Introduction
According to Frankham, Ballou and Briscoe (2009), conservation genetics is a basic and applied science that deals with molecular biology, ecology, mathematical modeling and construction of family relationships. For scientists to apply management techniques, they must understand the genetic relationships that exist between the different organisms under study. In addition, the organisms being studied are usually endangered species. Endangered species are those species that are at a high danger of instant extinction (Frankham, Ballou &Briscoe, 2009).
Causes of Extinction
Most extinction results from human factors (Frankham, Ballou &Briscoe, 2009). Over the previous century, the human population has grown exponentially. This has resulted to adverse impacts on the animal and plant community.

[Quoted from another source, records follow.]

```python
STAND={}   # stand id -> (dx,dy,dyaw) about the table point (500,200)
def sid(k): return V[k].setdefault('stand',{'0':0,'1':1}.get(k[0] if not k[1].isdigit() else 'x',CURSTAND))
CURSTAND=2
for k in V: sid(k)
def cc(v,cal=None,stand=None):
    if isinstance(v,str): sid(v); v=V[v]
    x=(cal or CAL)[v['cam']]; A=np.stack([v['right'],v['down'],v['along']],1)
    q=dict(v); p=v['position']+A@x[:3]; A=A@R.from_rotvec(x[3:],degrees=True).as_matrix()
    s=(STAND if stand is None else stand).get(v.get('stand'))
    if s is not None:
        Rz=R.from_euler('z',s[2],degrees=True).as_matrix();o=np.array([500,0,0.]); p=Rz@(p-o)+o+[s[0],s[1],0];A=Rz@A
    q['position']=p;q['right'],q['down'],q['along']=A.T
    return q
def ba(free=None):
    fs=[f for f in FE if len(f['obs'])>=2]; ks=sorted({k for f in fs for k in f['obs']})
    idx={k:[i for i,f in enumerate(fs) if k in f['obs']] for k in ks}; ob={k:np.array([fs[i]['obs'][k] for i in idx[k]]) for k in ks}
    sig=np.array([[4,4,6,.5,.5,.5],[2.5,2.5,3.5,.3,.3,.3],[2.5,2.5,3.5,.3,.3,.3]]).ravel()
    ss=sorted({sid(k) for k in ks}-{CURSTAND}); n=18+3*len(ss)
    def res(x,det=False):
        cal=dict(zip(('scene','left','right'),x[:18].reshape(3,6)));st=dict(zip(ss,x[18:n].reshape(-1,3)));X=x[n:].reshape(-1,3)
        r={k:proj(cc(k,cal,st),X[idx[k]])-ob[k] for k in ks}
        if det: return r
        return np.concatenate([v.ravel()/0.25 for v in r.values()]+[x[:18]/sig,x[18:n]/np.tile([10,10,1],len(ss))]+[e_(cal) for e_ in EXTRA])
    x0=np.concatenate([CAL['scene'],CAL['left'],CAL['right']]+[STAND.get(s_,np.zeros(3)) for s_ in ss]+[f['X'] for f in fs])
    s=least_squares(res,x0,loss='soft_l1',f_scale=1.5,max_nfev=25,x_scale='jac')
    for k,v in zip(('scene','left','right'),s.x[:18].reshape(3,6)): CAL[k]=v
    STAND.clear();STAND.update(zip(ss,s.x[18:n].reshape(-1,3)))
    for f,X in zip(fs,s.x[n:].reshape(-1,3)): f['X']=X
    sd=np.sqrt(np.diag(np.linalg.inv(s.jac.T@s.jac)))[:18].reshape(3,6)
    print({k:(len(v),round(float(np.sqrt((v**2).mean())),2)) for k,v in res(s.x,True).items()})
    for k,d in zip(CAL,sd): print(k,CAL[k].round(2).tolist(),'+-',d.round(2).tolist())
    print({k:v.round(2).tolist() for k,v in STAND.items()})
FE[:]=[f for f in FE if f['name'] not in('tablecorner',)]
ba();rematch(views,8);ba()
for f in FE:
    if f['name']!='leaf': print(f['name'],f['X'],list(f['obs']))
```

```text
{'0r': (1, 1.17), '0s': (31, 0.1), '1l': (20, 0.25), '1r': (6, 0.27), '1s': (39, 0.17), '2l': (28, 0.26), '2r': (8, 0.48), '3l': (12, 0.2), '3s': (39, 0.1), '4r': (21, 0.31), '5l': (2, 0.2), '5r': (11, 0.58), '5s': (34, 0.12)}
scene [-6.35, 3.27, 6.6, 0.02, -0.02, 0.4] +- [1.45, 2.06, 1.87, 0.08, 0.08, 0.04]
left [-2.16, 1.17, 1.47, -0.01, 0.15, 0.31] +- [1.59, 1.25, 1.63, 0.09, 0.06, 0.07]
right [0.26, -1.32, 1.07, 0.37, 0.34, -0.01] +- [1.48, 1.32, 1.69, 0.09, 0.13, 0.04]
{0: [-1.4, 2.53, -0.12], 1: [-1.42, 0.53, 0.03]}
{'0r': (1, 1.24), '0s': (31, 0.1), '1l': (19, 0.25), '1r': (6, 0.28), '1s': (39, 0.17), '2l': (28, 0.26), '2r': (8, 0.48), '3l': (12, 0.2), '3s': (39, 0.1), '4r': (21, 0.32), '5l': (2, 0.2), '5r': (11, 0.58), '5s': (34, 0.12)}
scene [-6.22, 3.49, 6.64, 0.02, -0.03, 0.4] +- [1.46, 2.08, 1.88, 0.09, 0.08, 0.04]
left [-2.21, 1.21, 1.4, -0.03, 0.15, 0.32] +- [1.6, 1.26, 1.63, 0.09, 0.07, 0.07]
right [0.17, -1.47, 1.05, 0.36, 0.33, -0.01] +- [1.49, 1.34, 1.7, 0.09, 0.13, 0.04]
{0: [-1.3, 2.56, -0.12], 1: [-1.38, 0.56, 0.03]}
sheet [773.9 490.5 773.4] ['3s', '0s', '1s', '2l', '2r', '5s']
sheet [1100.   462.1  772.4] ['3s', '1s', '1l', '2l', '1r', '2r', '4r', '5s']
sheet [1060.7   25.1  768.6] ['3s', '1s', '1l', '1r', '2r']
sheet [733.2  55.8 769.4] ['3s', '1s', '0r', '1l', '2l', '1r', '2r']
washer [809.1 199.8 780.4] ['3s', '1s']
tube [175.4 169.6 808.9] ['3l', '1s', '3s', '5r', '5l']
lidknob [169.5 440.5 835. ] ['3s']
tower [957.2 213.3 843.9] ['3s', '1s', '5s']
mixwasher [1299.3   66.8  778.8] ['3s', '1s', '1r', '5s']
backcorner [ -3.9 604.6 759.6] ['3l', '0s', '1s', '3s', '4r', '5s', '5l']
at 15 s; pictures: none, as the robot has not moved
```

Genetic factors have a significant impact on the inbreeding of species, harmful mutations and loss of genetic diversity (Frankham, Ballou &Briscoe, 2009). Furthermore, loss of genetic diversity reduces the capability of species to endure with changes in the environmental condition, which results to their extinction.
Use of Genetics in Conservation
Genetics play a pivotal role in conservation of species (Fox, 2008). For instance, the Florida panther that was at a risk of extinction due to inbreeding defects and low genetic diversity was saved through breeding with panthers from closely related sub-species from Texas. Through detection of low genetic diversity among certain species such as the Asiatic lions, species at risk can be identified. Furthermore, through genetics hybridization of species to existence can be minimized.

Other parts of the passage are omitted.